Peer says a Labour government should be more supportive of charities

Baroness Young of Old Scone, who chairs the Woodland Trust, tells a fringe meeting at Labour’s conference that both the Charity Commission and the Fundraising Regulator put the sector under pressure

A Labour government should build a better relationship with charities, and the Charity Commission and the Fundraising Regulator should both be more supportive of the sector, a Labour peer has told the party’s conference in Brighton.

Baroness Young of Old Scone, who is also chair of the Woodland Trust, told a fringe event hosted by the People’s Postcode Lottery that the charity sector was under substantial pressure, including a lack of support from the two regulators.

“We are being reviled in the Daily Mail, not hugely supported by the government, the taxman is trying to get as much tax out of us as they can and the Charity Commission has kind of forgotten that, as well as having a regulatory role, it ought to be a promoter and supporter of the concept of charity,” she said. “So we are feeling picked on.

“To make it worse, the new Fundraising Regulator, which we all support because it is an independent regulator supported by the charity sector, has set off on a slightly wrong foot in that it believes in punishment rather than support and improvement.”

Young said that this environment for charities coincided with falling levels of funding from local and central government, traditional forms of fundraising and the EU, and with increased demand on charities’ services and tax demands from HM Revenue & Customs.

Young said that Labour should therefore seek a better relationship with charities and prioritise a “more supportive regulatory regime”.

She said: “It does seem to me that a new Labour government has got to support charities and charity better than the government at the moment. If they want us to support people and services, they have got to support us.
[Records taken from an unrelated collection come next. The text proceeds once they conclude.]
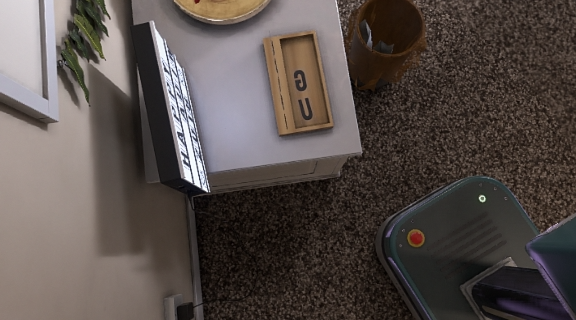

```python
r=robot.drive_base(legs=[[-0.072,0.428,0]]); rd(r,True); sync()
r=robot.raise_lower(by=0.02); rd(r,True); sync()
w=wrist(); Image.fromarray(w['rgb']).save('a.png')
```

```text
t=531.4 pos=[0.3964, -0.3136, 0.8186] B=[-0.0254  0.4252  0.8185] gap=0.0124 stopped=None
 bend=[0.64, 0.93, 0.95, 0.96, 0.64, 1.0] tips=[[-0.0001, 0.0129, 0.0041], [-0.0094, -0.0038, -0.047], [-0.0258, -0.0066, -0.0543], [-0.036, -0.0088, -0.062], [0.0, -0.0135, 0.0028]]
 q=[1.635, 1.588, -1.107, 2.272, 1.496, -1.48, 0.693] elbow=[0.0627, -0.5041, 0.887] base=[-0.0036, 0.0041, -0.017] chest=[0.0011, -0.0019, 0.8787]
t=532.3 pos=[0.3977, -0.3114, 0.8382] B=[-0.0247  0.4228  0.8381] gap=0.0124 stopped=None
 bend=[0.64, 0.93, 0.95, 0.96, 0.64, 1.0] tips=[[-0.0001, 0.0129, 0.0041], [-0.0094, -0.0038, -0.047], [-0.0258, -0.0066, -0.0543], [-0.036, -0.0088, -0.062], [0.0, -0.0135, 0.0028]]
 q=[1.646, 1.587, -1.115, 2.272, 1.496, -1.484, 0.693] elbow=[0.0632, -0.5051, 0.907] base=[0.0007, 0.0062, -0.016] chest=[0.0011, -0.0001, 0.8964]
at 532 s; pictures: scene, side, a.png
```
“We would like a much more supportive regulatory regime and get the Charity Commission to stop bad-mouthing charities.”

At the fringe event, the People’s Postcode Lottery renewed its call for reforms to charity lotteries in order to unlock more funding for the sector.
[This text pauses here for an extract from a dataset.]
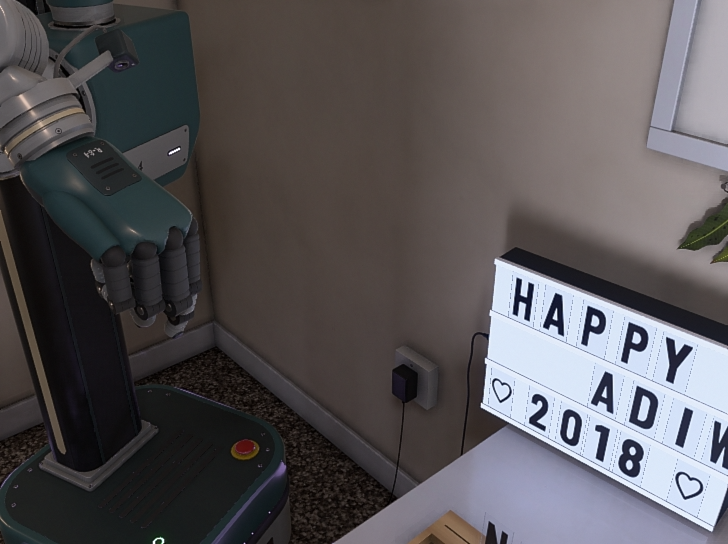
The lottery wants the annual turnover limit on a charity lottery to be raised from £10m to £100m, and the permissible value of ticket sales for a single draw to be increased from £4m to £10m.

These proposals echo similar reforms suggested in a 2015 House of Commons Culture, Media & Sport Committee report on society lotteries, which recommended raising limits on charity lotteries and dismissed concerns that this could affect levels of participation in the National Lottery.

The People’s Postcode Lottery said these proposals would help to reduce administration costs, make the lottery system more transparent for players and increase funding to the charity sector.

It also claimed there was a £39.4m gap between the trust income available for charitable causes and the value of the applications the lottery receives. It said the existing £10m limit forced charity lotteries to reduce the number of draws they hold each year, which reduced the funding available to the charity sector.

Young and Shami Chakrabarti, the shadow attorney general, both told the fringe meeting that they supported the reforms.